Malgré le franchissement de ce seuil, la pandémie, qui a frappé avec une telle force dévastatrice dans une grande partie du monde, semble emprunter une voie différente en Afrique. Le nombre de cas n’a pas augmenté au même rythme exponentiel que dans d’autres régions et jusqu’à présent, l’Afrique n’a pas connu la mortalité élevée observée dans certaines parties du monde. Aujourd’hui, il y a 3100 décès confirmés sur le continent.

À titre de comparaison, lorsque les cas ont atteint 100 000 dans la région européenne de l’Organisation mondiale de la santé (OMS), le nombre de décès s’élevait à plus de 4900. Une analyse précoce de l’OMS suggère que le taux de mortalité plus faible en Afrique pourrait être le résultat de la démographie et d’autres facteurs possibles. L’Afrique est le continent le plus jeune sur le plan démographique avec plus de 60% de la population âgée de moins de 25 ans. Les personnes âgées ont un risque considérablement accru de développer une maladie grave. En Europe, près de 95% des décès sont survenus chez les personnes de plus de 60 ans.
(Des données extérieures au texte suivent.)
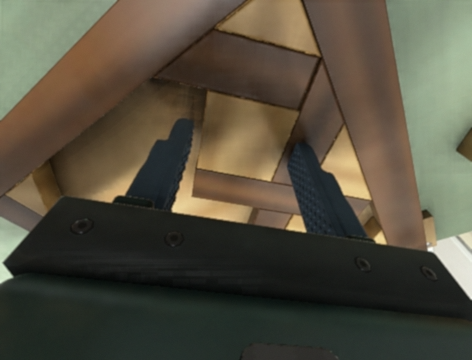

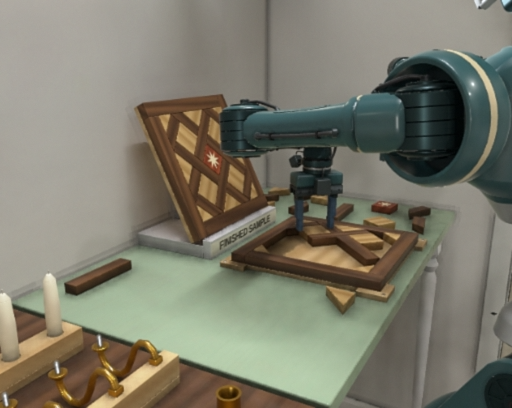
Les gouvernements africains ont pris des décisions difficiles et n’ont pas tardé à imposer des mesures de confinement, y compris une distanciation physique et sociale, qui auront des coûts socio-économiques importants. Ces mesures, qui, parallèlement à la recherche des contacts et à l’isolement, ont élargi ou augmenté le lavage des mains, ont contribué à ralentir la propagation du virus.
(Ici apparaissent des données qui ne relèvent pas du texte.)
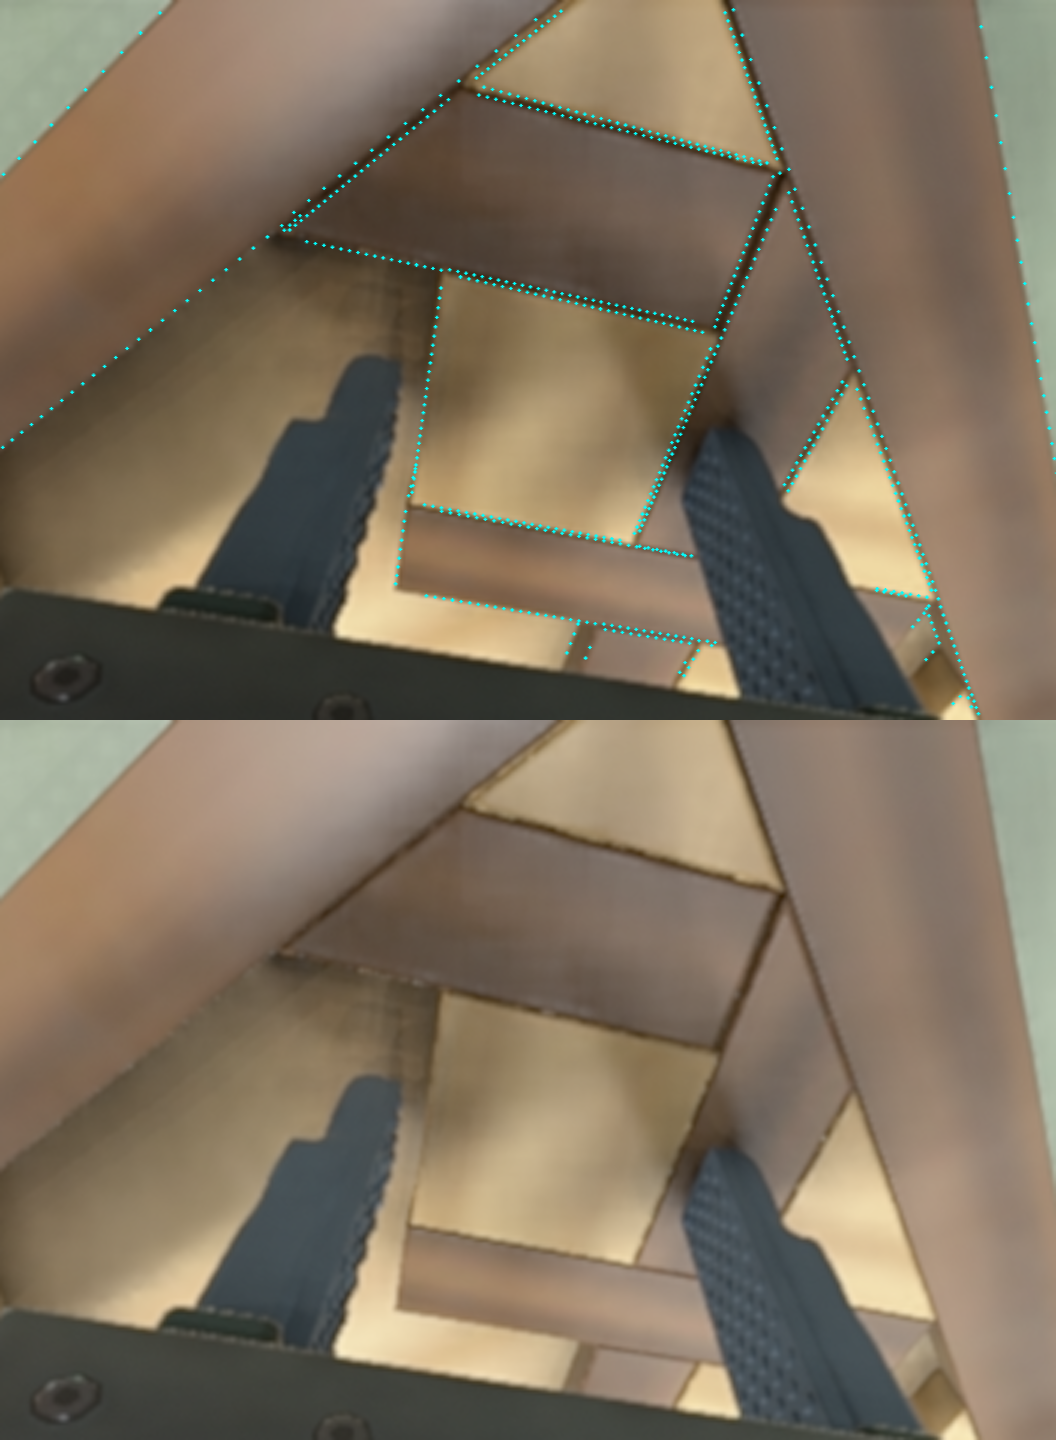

«Pour l’instant, COVID-19 a touché terre en Afrique et le continent a été épargné par le nombre élevé de décès qui ont dévasté d’autres régions du monde», a déclaré le Dr Matshidiso Moeti, directeur régional de l’OMS pour l’Afrique.
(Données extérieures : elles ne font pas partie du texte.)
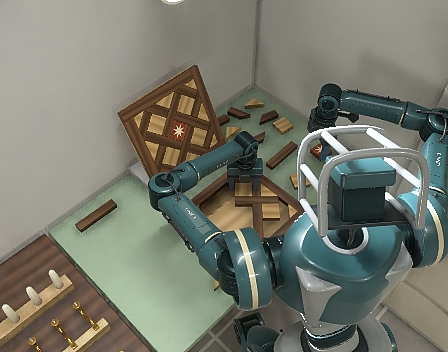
«Il est possible que notre dividende pour les jeunes porte ses fruits et entraîne moins de décès. Mais nous ne devons pas nous laisser aller à la complaisance car nos systèmes de santé sont fragiles et sont moins capables de faire face à une augmentation soudaine des cas. »

Le continent a fait des progrès significatifs dans les tests avec environ 1,5 million de tests COVID-19 réalisés jusqu’à présent. Cependant, les taux de tests restent faibles et de nombreux pays continuent d’avoir besoin d’aide pour les tests de mise à l’échelle. Il est nécessaire d’augmenter la capacité de test dans les zones urbaines, semi-urbaines et rurales et de fournir des kits de test supplémentaires.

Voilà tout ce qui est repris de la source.